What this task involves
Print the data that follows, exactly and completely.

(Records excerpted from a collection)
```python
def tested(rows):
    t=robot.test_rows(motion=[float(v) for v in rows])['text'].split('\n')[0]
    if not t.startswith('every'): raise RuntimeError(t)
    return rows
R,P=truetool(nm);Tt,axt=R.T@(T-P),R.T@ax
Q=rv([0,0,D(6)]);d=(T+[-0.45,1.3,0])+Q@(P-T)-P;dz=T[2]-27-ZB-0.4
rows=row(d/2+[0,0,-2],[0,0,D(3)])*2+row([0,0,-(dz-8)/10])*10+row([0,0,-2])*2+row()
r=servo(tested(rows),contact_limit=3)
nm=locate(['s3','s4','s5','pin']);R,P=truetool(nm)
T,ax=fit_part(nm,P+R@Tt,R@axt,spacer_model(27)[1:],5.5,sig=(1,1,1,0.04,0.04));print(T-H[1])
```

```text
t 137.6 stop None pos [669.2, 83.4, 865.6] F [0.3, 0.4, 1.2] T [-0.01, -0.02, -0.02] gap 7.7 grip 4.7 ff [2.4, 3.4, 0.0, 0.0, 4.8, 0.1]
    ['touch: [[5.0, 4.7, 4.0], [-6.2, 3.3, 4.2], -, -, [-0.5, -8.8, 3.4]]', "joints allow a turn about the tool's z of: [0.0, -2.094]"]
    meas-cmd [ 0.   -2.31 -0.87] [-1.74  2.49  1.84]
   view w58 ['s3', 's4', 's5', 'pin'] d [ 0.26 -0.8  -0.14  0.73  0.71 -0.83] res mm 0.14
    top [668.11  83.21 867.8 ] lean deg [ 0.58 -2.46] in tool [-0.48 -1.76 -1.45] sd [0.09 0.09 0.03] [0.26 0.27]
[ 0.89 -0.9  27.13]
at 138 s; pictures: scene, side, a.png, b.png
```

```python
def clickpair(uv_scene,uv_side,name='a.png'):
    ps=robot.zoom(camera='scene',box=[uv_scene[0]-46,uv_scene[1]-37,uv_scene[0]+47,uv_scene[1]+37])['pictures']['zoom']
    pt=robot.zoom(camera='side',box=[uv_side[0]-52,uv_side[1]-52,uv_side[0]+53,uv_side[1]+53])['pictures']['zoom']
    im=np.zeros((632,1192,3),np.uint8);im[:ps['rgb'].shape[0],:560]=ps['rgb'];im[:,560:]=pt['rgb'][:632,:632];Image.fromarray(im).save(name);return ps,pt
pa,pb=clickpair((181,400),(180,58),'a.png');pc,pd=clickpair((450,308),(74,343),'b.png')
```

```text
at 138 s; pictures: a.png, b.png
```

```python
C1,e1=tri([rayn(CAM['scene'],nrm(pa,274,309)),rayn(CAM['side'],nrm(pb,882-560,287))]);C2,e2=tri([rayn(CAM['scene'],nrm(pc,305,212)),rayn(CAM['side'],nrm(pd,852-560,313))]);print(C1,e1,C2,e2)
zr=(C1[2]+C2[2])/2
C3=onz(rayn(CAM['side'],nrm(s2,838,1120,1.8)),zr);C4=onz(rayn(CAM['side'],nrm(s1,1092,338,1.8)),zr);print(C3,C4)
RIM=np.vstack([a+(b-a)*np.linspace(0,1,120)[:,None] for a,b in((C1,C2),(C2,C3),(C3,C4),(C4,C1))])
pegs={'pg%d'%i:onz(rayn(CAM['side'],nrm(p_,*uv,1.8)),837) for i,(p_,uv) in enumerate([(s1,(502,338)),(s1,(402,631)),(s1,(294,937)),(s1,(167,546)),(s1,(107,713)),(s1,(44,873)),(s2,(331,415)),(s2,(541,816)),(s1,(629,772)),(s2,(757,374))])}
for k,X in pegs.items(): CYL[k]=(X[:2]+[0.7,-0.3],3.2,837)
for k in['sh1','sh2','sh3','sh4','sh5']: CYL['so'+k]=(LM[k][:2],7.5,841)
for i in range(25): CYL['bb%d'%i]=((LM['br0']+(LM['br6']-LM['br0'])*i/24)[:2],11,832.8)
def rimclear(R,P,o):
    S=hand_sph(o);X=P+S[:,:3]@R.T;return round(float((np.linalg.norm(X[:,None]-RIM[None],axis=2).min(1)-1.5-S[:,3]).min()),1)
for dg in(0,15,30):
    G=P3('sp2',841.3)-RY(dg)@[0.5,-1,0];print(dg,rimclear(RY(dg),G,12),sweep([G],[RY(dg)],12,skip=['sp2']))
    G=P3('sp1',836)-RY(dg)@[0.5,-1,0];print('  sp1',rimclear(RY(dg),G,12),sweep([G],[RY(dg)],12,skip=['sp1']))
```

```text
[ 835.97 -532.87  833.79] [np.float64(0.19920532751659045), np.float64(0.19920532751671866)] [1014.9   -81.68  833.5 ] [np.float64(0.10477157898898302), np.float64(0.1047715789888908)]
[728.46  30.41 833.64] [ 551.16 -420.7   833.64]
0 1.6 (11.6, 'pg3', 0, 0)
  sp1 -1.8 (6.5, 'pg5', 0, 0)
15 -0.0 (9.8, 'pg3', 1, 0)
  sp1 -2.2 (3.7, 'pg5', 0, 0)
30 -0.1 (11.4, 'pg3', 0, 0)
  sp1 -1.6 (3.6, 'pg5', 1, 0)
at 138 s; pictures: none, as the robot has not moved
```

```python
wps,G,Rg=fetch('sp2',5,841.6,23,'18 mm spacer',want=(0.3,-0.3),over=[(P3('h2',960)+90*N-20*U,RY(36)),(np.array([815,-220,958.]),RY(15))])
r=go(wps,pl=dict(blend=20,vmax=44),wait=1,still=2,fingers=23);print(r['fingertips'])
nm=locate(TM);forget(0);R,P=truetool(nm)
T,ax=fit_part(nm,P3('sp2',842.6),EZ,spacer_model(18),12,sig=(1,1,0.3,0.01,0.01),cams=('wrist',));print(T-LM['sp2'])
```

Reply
```python
def tested(rows):
    t=robot.test_rows(motion=[float(v) for v in rows])['text'].split('\n')[0]
    if not t.startswith('every'): raise RuntimeError(t)
    return rows
R,P=truetool(nm);Tt,axt=R.T@(T-P),R.T@ax
Q=rv([0,0,D(6)]);d=(T+[-0.45,1.3,0])+Q@(P-T)-P;dz=T[2]-27-ZB-0.4
rows=row(d/2+[0,0,-2],[0,0,D(3)])*2+row([0,0,-(dz-8)/10])*10+row([0,0,-2])*2+row()
r=servo(tested(rows),contact_limit=3)
nm=locate(['s3','s4','s5','pin']);R,P=truetool(nm)
T,ax=fit_part(nm,P+R@Tt,R@axt,spacer_model(27)[1:],5.5,sig=(1,1,1,0.04,0.04));print(T-H[1])
```

```text
t 137.6 stop None pos [669.2, 83.4, 865.6] F [0.3, 0.4, 1.2] T [-0.01, -0.02, -0.02] gap 7.7 grip 4.7 ff [2.4, 3.4, 0.0, 0.0, 4.8, 0.1]
    ['touch: [[5.0, 4.7, 4.0], [-6.2, 3.3, 4.2], -, -, [-0.5, -8.8, 3.4]]', "joints allow a turn about the tool's z of: [0.0, -2.094]"]
    meas-cmd [ 0.   -2.31 -0.87] [-1.74  2.49  1.84]
   view w58 ['s3', 's4', 's5', 'pin'] d [ 0.26 -0.8  -0.14  0.73  0.71 -0.83] res mm 0.14
    top [668.11  83.21 867.8 ] lean deg [ 0.58 -2.46] in tool [-0.48 -1.76 -1.45] sd [0.09 0.09 0.03] [0.26 0.27]
[ 0.89 -0.9  27.13]
at 138 s; pictures: scene, side, a.png, b.png
```

```python
def clickpair(uv_scene,uv_side,name='a.png'):
    ps=robot.zoom(camera='scene',box=[uv_scene[0]-46,uv_scene[1]-37,uv_scene[0]+47,uv_scene[1]+37])['pictures']['zoom']
    pt=robot.zoom(camera='side',box=[uv_side[0]-52,uv_side[1]-52,uv_side[0]+53,uv_side[1]+53])['pictures']['zoom']
    im=np.zeros((632,1192,3),np.uint8);im[:ps['rgb'].shape[0],:560]=ps['rgb'];im[:,560:]=pt['rgb'][:632,:632];Image.fromarray(im).save(name);return ps,pt
pa,pb=clickpair((181,400),(180,58),'a.png');pc,pd=clickpair((450,308),(74,343),'b.png')
```

```text
at 138 s; pictures: a.png, b.png
```

```python
C1,e1=tri([rayn(CAM['scene'],nrm(pa,274,309)),rayn(CAM['side'],nrm(pb,882-560,287))]);C2,e2=tri([rayn(CAM['scene'],nrm(pc,305,212)),rayn(CAM['side'],nrm(pd,852-560,313))]);print(C1,e1,C2,e2)
zr=(C1[2]+C2[2])/2
C3=onz(rayn(CAM['side'],nrm(s2,838,1120,1.8)),zr);C4=onz(rayn(CAM['side'],nrm(s1,1092,338,1.8)),zr);print(C3,C4)
RIM=np.vstack([a+(b-a)*np.linspace(0,1,120)[:,None] for a,b in((C1,C2),(C2,C3),(C3,C4),(C4,C1))])
pegs={'pg%d'%i:onz(rayn(CAM['side'],nrm(p_,*uv,1.8)),837) for i,(p_,uv) in enumerate([(s1,(502,338)),(s1,(402,631)),(s1,(294,937)),(s1,(167,546)),(s1,(107,713)),(s1,(44,873)),(s2,(331,415)),(s2,(541,816)),(s1,(629,772)),(s2,(757,374))])}
for k,X in pegs.items(): CYL[k]=(X[:2]+[0.7,-0.3],3.2,837)
for k in['sh1','sh2','sh3','sh4','sh5']: CYL['so'+k]=(LM[k][:2],7.5,841)
for i in range(25): CYL['bb%d'%i]=((LM['br0']+(LM['br6']-LM['br0'])*i/24)[:2],11,832.8)
def rimclear(R,P,o):
    S=hand_sph(o);X=P+S[:,:3]@R.T;return round(float((np.linalg.norm(X[:,None]-RIM[None],axis=2).min(1)-1.5-S[:,3]).min()),1)
for dg in(0,15,30):
    G=P3('sp2',841.3)-RY(dg)@[0.5,-1,0];print(dg,rimclear(RY(dg),G,12),sweep([G],[RY(dg)],12,skip=['sp2']))
    G=P3('sp1',836)-RY(dg)@[0.5,-1,0];print('  sp1',rimclear(RY(dg),G,12),sweep([G],[RY(dg)],12,skip=['sp1']))
```

```text
[ 835.97 -532.87  833.79] [np.float64(0.19920532751659045), np.float64(0.19920532751671866)] [1014.9   -81.68  833.5 ] [np.float64(0.10477157898898302), np.float64(0.1047715789888908)]
[728.46  30.41 833.64] [ 551.16 -420.7   833.64]
0 1.6 (11.6, 'pg3', 0, 0)
  sp1 -1.8 (6.5, 'pg5', 0, 0)
15 -0.0 (9.8, 'pg3', 1, 0)
  sp1 -2.2 (3.7, 'pg5', 0, 0)
30 -0.1 (11.4, 'pg3', 0, 0)
  sp1 -1.6 (3.6, 'pg5', 1, 0)
at 138 s; pictures: none, as the robot has not moved
```

```python
wps,G,Rg=fetch('sp2',5,841.6,23,'18 mm spacer',want=(0.3,-0.3),over=[(P3('h2',960)+90*N-20*U,RY(36)),(np.array([815,-220,958.]),RY(15))])
r=go(wps,pl=dict(blend=20,vmax=44),wait=1,still=2,fingers=23);print(r['fingertips'])
nm=locate(TM);forget(0);R,P=truetool(nm)
T,ax=fit_part(nm,P3('sp2',842.6),EZ,spacer_model(18),12,sig=(1,1,0.3,0.01,0.01),cams=('wrist',));print(T-LM['sp2'])
```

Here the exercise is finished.